The kitchen is small on purpose. There is a four-burner gas range, an apron sink, a single open shelf with eleven bowls and twelve plates. The bowls were made by a potter in eastern Oregon. They are all slightly different. Mara matches them deliberately wrong when she sets the table. The morning ritual is coffee, brought from beans they grind by hand because the mill is loud and they like the slowness; toast, on a cast-iron pan that has been on this stove and the previous one for twenty-two years; and a soft-cooked egg, when there are eggs, from the rancher down the road who keeps eight chickens and brings them by every Tuesday.
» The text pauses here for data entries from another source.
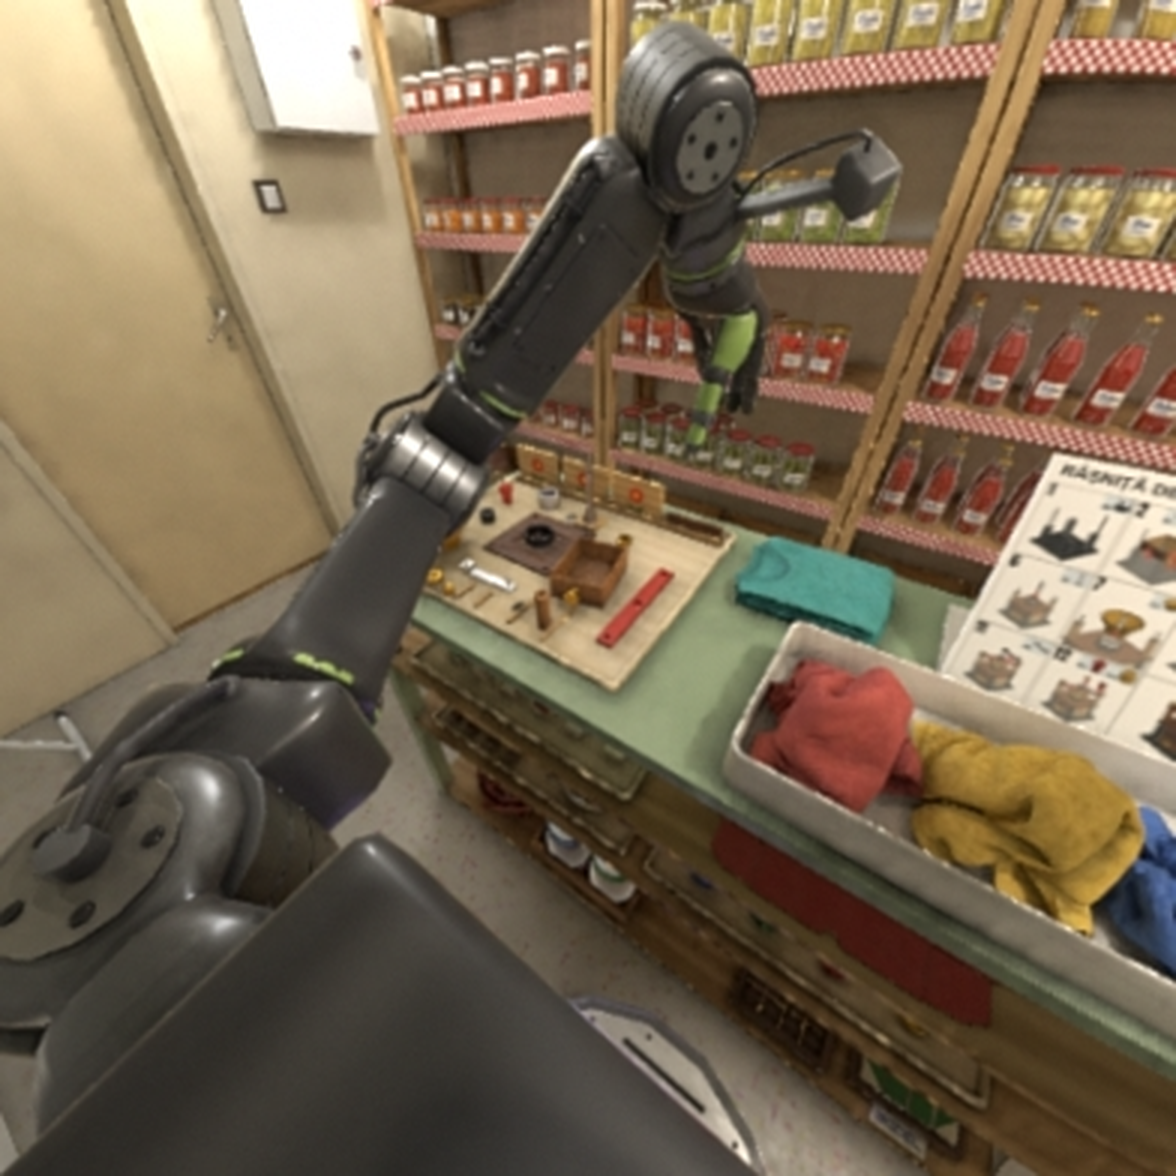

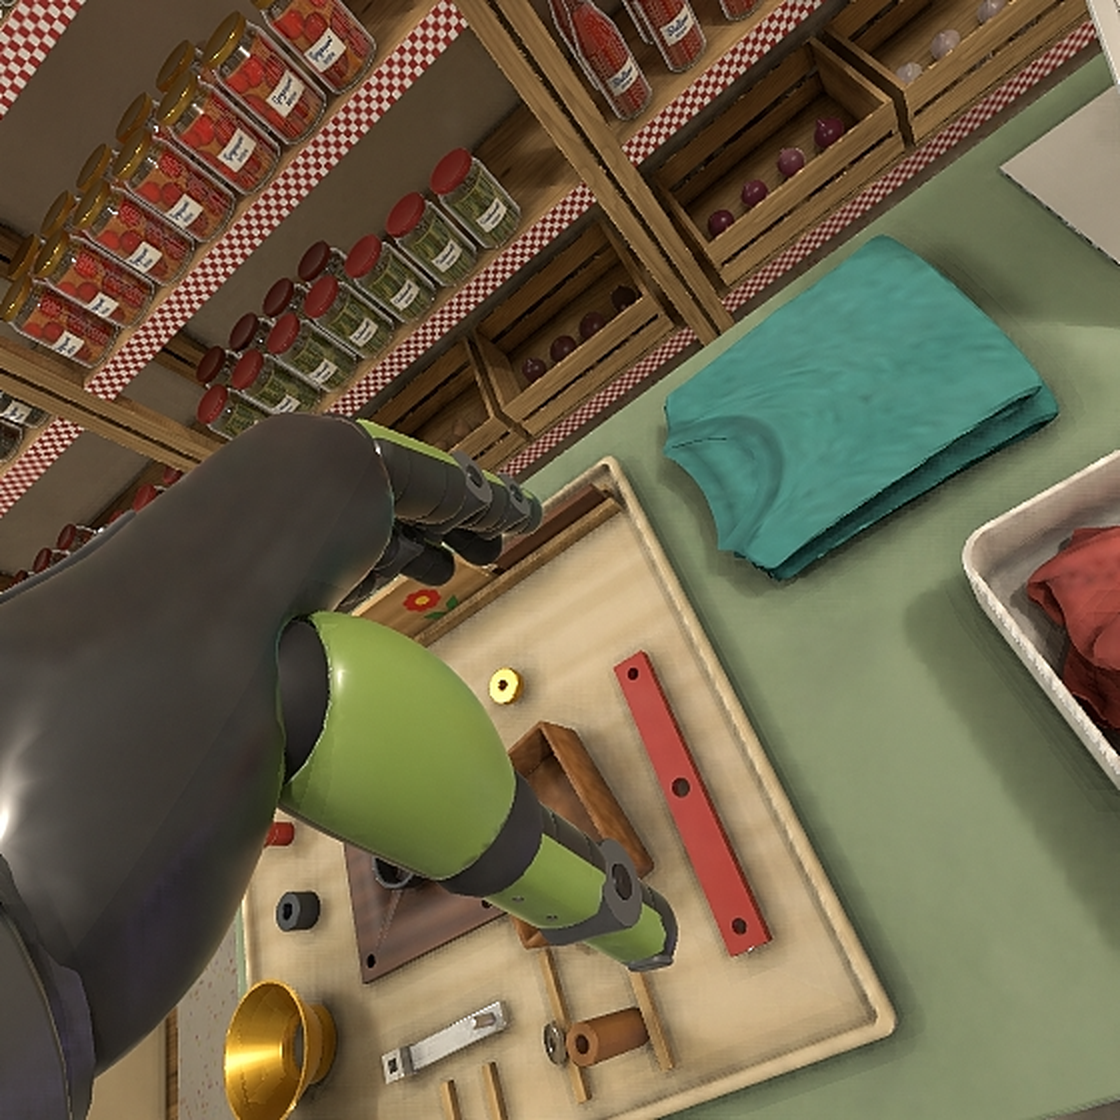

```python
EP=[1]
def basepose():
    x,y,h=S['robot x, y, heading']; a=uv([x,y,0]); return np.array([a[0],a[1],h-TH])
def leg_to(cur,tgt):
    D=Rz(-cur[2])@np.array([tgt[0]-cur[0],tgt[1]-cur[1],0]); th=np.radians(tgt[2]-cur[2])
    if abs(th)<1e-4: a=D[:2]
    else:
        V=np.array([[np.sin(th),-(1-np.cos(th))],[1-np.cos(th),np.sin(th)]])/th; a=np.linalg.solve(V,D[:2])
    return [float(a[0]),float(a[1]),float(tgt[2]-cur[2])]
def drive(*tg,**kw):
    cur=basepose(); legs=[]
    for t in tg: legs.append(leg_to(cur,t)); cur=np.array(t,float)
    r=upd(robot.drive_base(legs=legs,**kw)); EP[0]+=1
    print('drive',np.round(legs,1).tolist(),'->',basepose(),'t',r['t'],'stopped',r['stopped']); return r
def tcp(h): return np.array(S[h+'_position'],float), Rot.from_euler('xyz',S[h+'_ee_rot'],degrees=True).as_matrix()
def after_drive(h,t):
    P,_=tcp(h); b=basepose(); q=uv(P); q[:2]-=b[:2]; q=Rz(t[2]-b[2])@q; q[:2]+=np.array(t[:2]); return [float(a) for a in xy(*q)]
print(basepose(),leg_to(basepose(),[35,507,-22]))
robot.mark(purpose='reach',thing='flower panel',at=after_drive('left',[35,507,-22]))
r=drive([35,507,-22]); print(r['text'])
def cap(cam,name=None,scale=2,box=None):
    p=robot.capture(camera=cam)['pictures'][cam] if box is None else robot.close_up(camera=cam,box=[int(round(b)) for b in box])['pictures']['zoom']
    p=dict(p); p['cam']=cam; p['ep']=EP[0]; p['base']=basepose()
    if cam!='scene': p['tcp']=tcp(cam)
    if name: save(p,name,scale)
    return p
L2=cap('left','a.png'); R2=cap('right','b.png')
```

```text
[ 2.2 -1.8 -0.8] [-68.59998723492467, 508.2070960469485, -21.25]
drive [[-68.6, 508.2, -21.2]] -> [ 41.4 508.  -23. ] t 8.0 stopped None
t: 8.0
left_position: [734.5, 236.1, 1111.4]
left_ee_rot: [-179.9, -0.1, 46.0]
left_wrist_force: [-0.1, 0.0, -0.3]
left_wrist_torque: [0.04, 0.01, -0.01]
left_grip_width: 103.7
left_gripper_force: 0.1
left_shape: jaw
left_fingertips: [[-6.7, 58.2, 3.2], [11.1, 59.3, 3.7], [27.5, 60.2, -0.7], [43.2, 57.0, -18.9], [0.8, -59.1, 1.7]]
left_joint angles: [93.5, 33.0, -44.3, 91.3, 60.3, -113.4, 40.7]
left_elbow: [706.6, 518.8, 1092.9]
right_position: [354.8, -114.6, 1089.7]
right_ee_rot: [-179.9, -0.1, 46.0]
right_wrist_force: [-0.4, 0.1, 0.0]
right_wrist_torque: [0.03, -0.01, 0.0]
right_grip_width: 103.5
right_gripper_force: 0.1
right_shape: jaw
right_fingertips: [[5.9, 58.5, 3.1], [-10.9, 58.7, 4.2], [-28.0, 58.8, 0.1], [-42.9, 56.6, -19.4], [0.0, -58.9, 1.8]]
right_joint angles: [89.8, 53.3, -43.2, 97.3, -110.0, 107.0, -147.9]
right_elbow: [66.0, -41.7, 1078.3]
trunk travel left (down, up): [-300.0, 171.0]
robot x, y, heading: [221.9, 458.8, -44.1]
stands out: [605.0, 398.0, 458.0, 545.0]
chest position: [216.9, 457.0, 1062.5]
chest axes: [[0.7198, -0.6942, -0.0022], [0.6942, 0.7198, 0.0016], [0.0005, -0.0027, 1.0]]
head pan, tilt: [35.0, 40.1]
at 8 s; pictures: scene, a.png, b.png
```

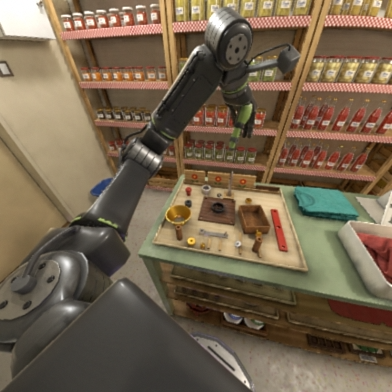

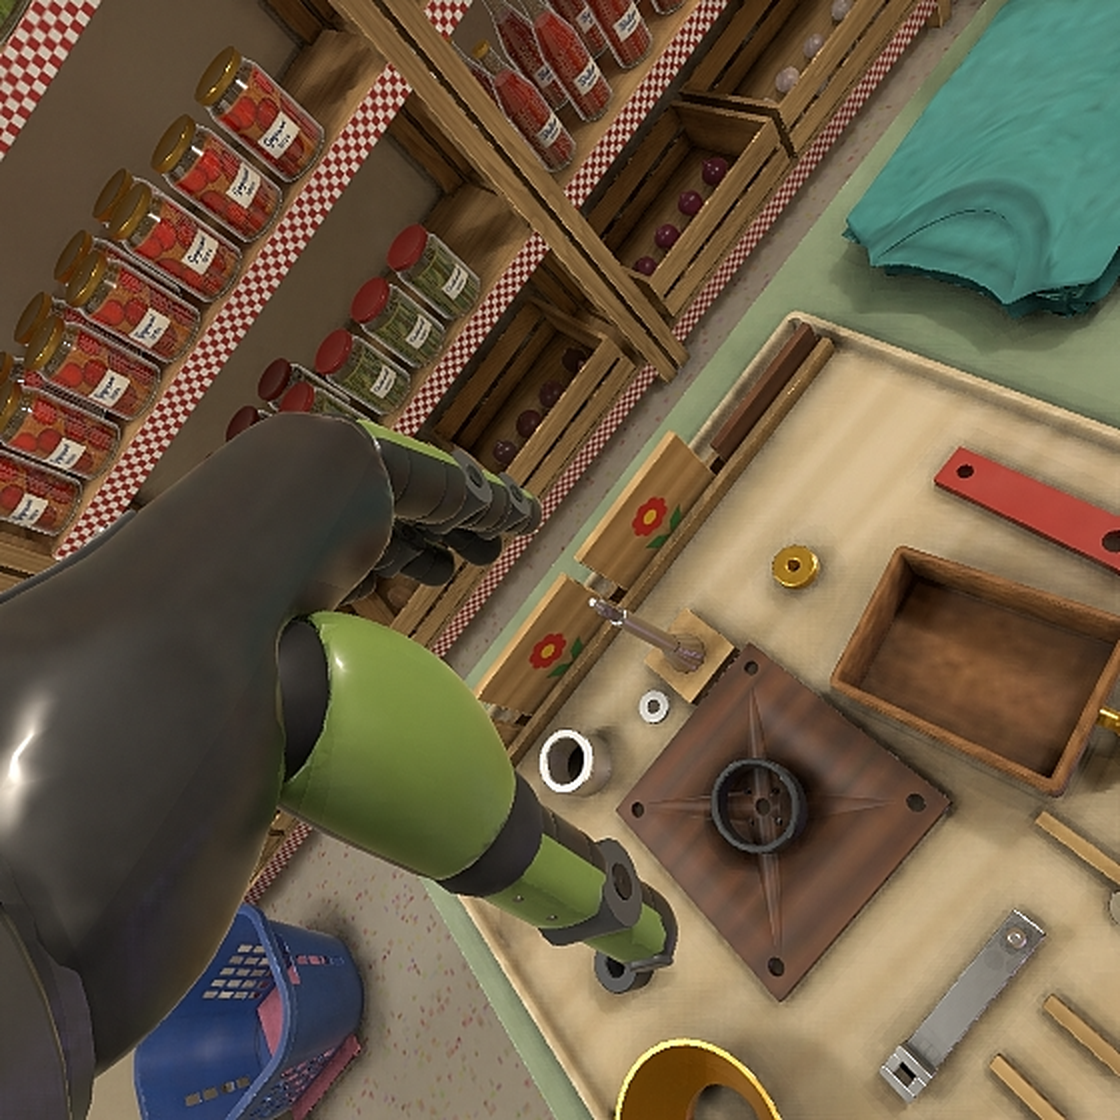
A single open wooden shelf above an apron sink, holding hand-thrown ceramic bowls and plates in muted off-white and warm gray tones, all slightly different.
The open shelf in the kitchen. Eleven bowls, twelve plates.

There is a Welsh blanket on the bed that Mara's grandmother brought from Cardiff in 1957. There is a Saarinen tulip table in the main room, the only piece of furniture in the cabin that Soren admits he picked because he wanted it. There is a small Calder mobile, hung from the rafter near the kitchen window, that they bought as newlyweds and have moved seven times. The mobile is the first thing the morning sun hits.

What is striking about the Lindqvist cabin is not its design vocabulary, which is elegant and restrained and entirely consistent with the work Soren spent forty years doing. What is striking is the absence of any new project. Soren has not added on. He has not built a guest cabin. He has not put up the studio shed that he and Mara discussed for three months in 2020 and then quietly stopped discussing. "When the building is done, the building is done," he said, looking at the south wall in the late light. "I had to learn that. I am still learning it."

Mara walks every morning at sunrise, regardless of weather, regardless of season. She is back by seven. Soren has the second cup of coffee waiting. They do not talk about the day they are about to have. The day arrives anyway.